システムは所詮道具であると考える
業務改善のプロジェクトでは、多くの場合ITの有効活用が主軸に据えられます。確かに、自動化、効率化、可視化など、様々な業務改善の側面でITは役に立ちます。しかし、その一方で、業務改善プロジェクトで失敗に終わっているケースにおいても、その大きな原因の一つとしてITの適用が指摘されることが多くあることも事実です。

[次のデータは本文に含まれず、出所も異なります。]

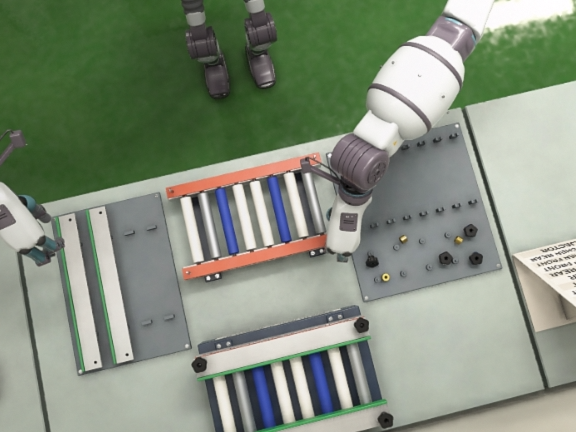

おかれている環境、アプローチ、はたまた人的な理由など、失敗の原因をたどっていくと千差万別のものにいきつくと思います。しかし、ITの効率活用ができずに業務改善が頓挫した多くのケースにおける失敗の原因は、システムとしてできること、やりやすい方法を中心にして業務やプロセスを設計してしまったことが上げられると思います。特にパッケージ製品などの場合には、業務との適合性とは言いますが、実質的にはパッケージ機能に合わせて業務改善等が行われた結果、組織的、プロセス的に破綻をきたしているケースが多いと思います。

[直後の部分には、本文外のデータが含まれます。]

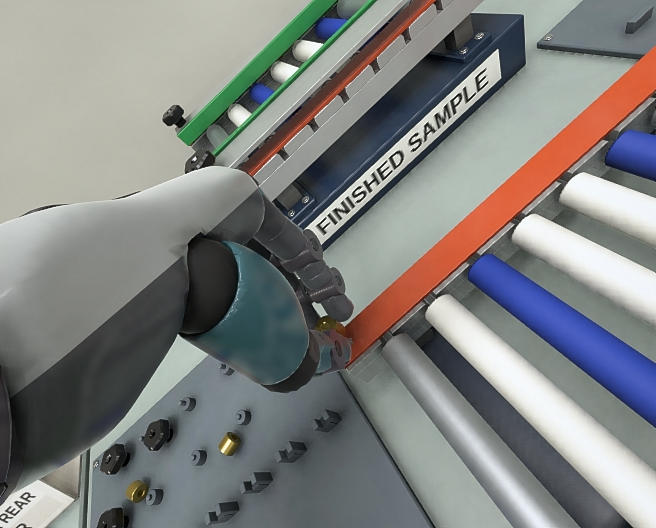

個人的に経験した仕事をベースとして考えると、まず業務改善は誰がやる、何を使ってやる、どのようにやる、と言った実装方法は後回しにして、改善のポイントを明確にすべきです。そして次に、組織や環境に合わせて具体的な方法を定義し、その後にITの適用方法を検討すべきだと思います。つまり、ITを道具として明確に理解したうえで、企業として考える最適化された業務実施の方法に対して、ITが活用可能な部分、活用する必要の無い部分という分類を行うべきなのです。活用可能な部分に対してパッケージが有利であれば活用すべきでしょうし、そうでなければ、開発するべきだと思います。

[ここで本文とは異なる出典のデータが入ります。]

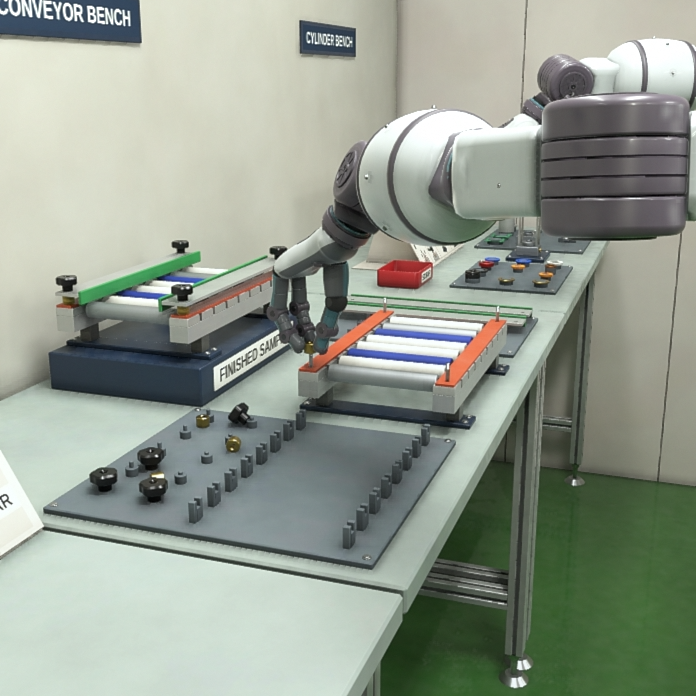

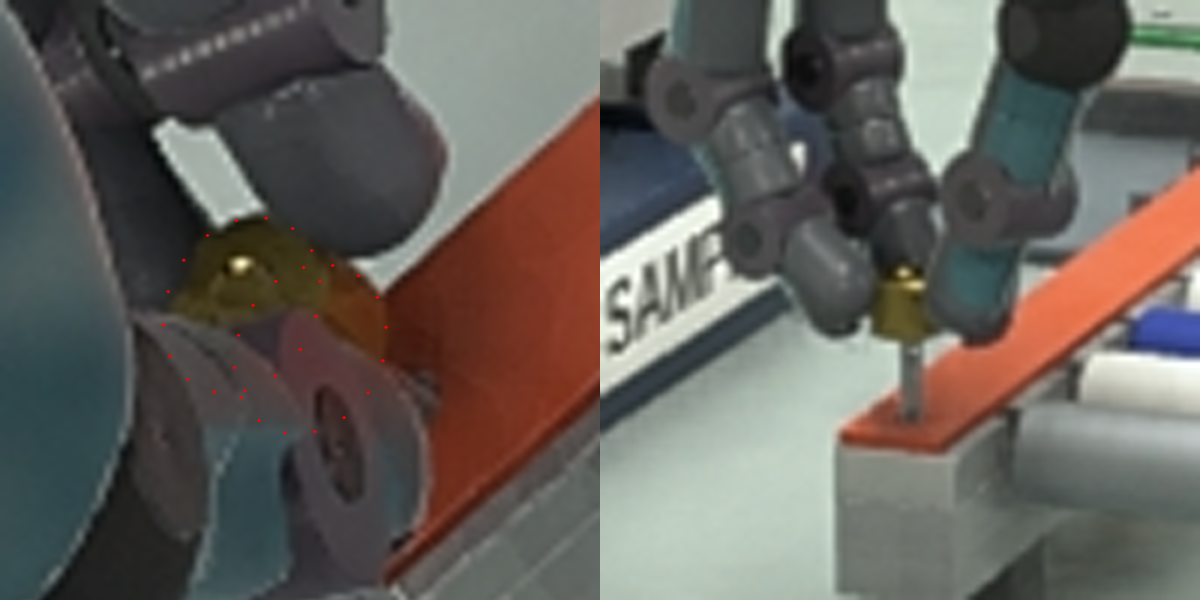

上記のアプローチを行う場合には、客観的でかつ高度な要件定義作業、そして業務設計作業が必要になります。この作業にかかる工数を削減するために、初めからITありき、パッケージありきのアプローチを行った結果、業務改善が頓挫してしまうケースも多いと思います。
業務改善だけでなく、すべてのプロジェクトにいえることですが、やはり肝は、要件と業務設計であり、システムありきでは本来あるべきもの、効果の高いものは構築できないと思います。